In the meantime, here’s a sample poem called “Summer,” just a little slice of life in the Mat-Su Valley:
This summer, I attended my first protest in Alaska, regarding Black Lives Matter. I went as an observer, unsure of what to expect, but determined to document what felt like a historic moment (check out the blog post on that event here). “Protest” was the poem that came out of it, and I submitted it with an image to our local Make A Scene magazine, which you can view below.
This poem was also written in a form called the “dyo,” invented by New Hampshire poet Jimmy Pappas. Ask him about it here, and tell him who sent you!

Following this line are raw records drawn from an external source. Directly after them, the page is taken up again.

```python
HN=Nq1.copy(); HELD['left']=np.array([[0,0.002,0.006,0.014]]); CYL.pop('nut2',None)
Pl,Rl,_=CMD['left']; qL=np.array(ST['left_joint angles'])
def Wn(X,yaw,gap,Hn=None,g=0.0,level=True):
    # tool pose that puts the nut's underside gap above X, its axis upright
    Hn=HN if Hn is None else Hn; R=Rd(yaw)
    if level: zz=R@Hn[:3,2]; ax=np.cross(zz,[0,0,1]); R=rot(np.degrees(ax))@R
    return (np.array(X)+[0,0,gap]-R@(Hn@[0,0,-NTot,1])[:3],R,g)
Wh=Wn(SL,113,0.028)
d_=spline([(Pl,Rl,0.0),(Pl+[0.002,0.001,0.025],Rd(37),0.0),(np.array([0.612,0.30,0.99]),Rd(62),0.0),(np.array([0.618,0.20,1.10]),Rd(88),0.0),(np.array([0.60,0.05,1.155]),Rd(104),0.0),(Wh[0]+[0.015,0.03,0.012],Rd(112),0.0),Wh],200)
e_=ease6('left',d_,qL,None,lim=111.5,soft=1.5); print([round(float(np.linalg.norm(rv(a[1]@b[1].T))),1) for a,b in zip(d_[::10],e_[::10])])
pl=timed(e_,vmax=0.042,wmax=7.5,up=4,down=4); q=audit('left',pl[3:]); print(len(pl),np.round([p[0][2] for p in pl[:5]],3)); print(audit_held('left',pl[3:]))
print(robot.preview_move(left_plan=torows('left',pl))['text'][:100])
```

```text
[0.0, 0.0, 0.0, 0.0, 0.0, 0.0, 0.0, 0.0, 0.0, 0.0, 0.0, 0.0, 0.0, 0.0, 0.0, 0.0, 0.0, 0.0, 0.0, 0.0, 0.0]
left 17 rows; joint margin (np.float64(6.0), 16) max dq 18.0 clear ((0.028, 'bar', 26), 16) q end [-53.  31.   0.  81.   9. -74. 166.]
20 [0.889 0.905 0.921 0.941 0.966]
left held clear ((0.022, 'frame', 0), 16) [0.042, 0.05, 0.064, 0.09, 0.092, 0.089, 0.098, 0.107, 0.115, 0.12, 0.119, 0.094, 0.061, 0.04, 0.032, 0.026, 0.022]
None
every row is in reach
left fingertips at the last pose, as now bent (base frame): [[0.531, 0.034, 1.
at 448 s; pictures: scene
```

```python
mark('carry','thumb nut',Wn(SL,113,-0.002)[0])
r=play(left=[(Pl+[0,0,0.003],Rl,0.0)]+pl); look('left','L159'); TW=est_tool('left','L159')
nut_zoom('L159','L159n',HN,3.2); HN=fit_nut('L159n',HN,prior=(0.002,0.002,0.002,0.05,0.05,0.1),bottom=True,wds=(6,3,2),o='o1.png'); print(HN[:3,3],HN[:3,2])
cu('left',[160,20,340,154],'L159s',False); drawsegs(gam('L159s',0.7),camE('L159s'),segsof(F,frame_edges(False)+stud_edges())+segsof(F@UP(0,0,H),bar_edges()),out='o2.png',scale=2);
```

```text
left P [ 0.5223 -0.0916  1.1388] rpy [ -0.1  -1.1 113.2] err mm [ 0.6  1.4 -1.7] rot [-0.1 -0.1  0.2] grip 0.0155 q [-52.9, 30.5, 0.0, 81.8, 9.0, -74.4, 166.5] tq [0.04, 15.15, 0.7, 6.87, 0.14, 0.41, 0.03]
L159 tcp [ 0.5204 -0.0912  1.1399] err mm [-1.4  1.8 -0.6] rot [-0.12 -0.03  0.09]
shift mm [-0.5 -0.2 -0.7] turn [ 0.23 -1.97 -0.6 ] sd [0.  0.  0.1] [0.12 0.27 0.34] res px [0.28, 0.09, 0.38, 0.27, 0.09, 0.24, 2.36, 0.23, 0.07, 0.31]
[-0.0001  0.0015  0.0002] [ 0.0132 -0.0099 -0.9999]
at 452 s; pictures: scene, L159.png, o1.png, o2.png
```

“The Spider That I Didn’t Kill”
On a totally different note, and in an effort to keep putting my words in front of people, I published a bit of rhyming, light verse in the July issue of Make A Scene, titled, “The Spider That I Didn’t Kill.” Read it below!
This haibun was the first poem I wrote as part of the 30/30 Project fundraiser for Tupelo Press. Teri was also my first donor, so it gave me a lot of joy to be able to write this poem for her in a form she loves with a photo she took. 30/30 was a highly motivating and enjoyable challenge that I recommend to any poet looking to develop their craft quickly, get to know other poets across the country, and make a habit of writing daily.

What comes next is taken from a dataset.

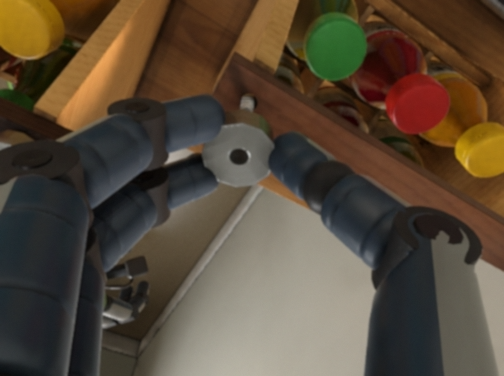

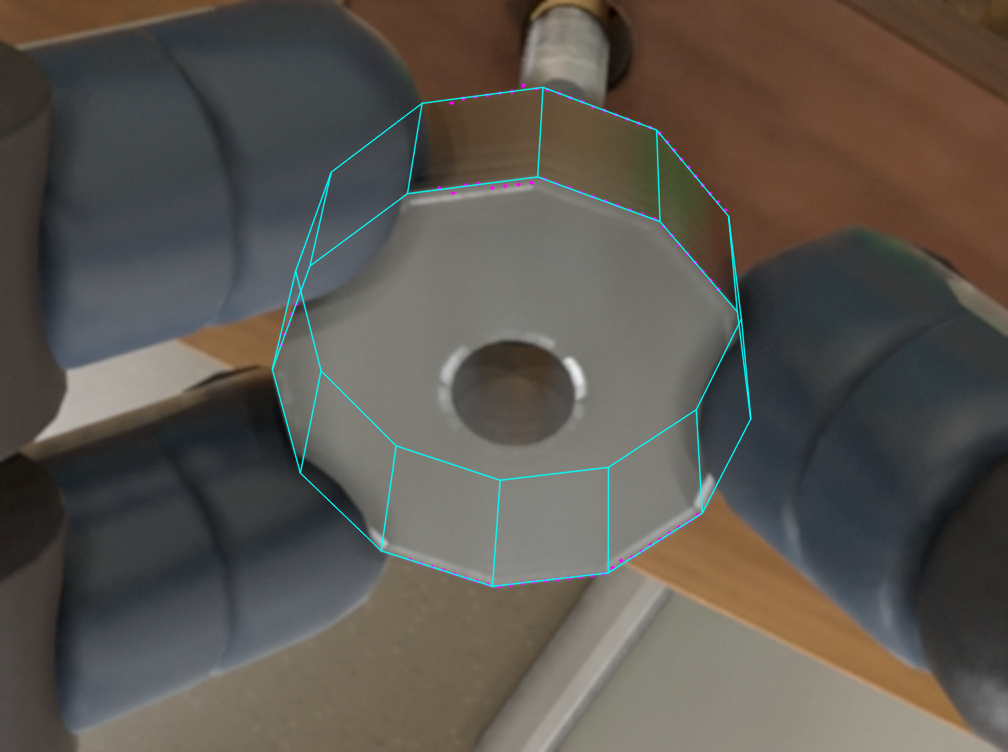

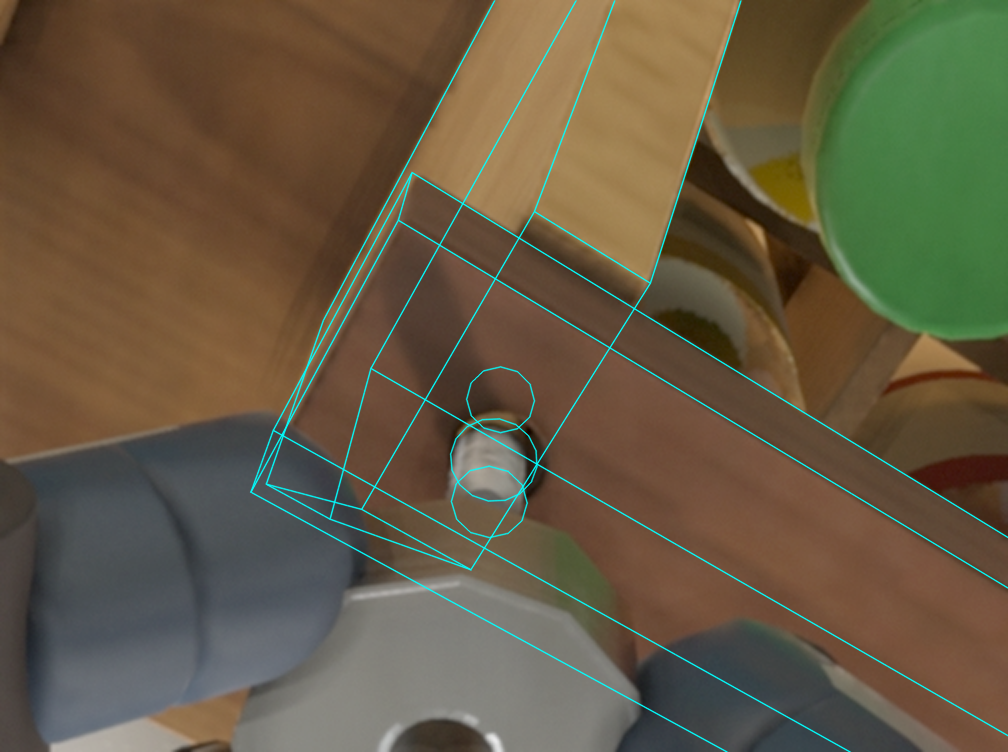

The poems are taken down at the end of the following month (September in my case), but here’s a screenshot of how my poem appeared on the site:
This cento constructed of my favorite Maya Angelou lines was my first “formal” poem accepted by Alaska Women Speak, and I was delighted to have it published alongside two free verse poems I wrote this year: “Challenged” (in reference to books “banned” in the Mat-Su, which you can read about here) and “Church Coffee,” a critique of modern American churches with luxuries like coffee shops in their buildings. You can read these by purchasing a digital or print copy of the Fall 2020 issue here.
“Someone Else’s Cat”
October was a good month for publication, too. I had three haiku published online for Alaska Book Week, and I had my first poem published in The Ekphrastic Review, based on a drawing by my friend Courtney (click the links provided to read them)! Shortly before this, I also discovered a quirky little online journal called The Cabinet of Heed, run by Irish author Simon Webster. “Someone Else’s Cat” (inspired by the little cutie pictured below) was published in Issue 39, sixth “drawer” from the bottom, which you can read here.

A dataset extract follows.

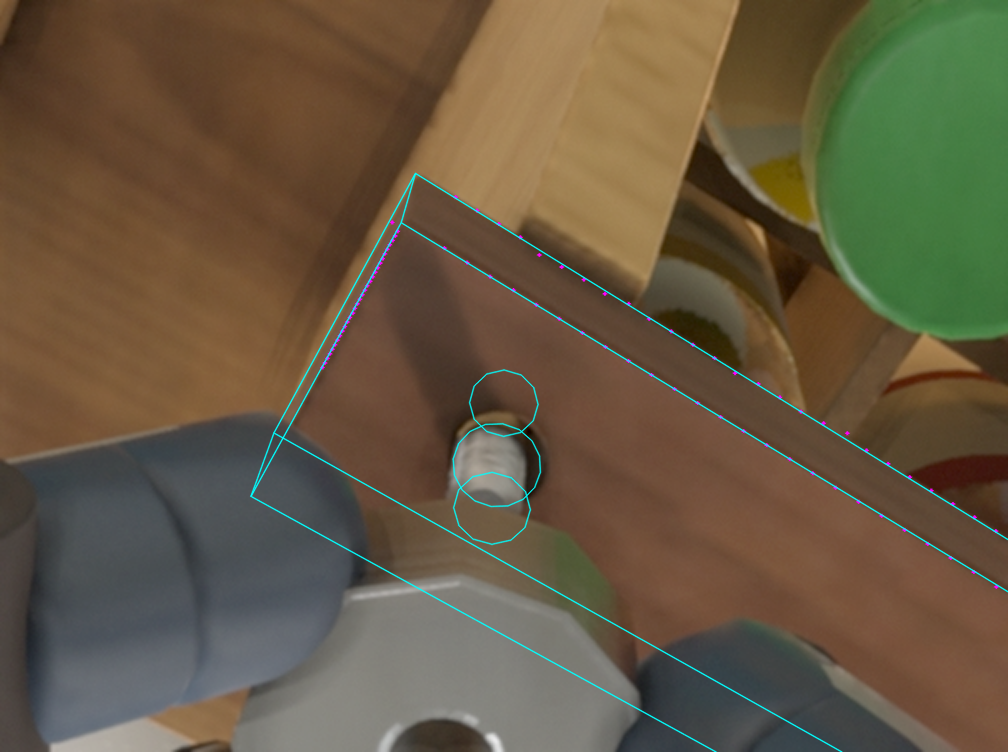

Thanks to her interview with Rattle, Rosemerry Wahtola Trommer is now a part of my daily routine. She has been publishing a poem on her blog every day for more than 13 years, which I can super appreciate in terms of discipline, artistic expression, and championing self-published work. So, I wrote a poem inspired by one of hers, on the concept of the poet as “other” and self simultaneously. “Starved” was published in the November issue of Make A Scene, which you can read below.
“How Not to Assemble an Office Chair”
This year, by way of a comment on a Billy Collins broadcast, I found a group called Verse-Virtual, which is both an online literary journal and a community of poets. I’ve had several poems accepted by the editor, Jim Lewis, this year, with encouraging comments from him and others. This month, he took two of my poems: “Needs,” a short one about an experience with my toddler niece a few months ago, and “How Not to Assemble an Office Chair,” a long piece of light verse featured in my August newsletter (which you should subscribe to if you haven’t already!). You can read both of these poems in the December issue here.
My “Jubilee” (name of the form and the poem) was also accepted by Wine Cellar Press as a semi-finalist for their Order of Chaos Contest (link to come), and I had two boozy tanka accepted by The Daily Drunk this month!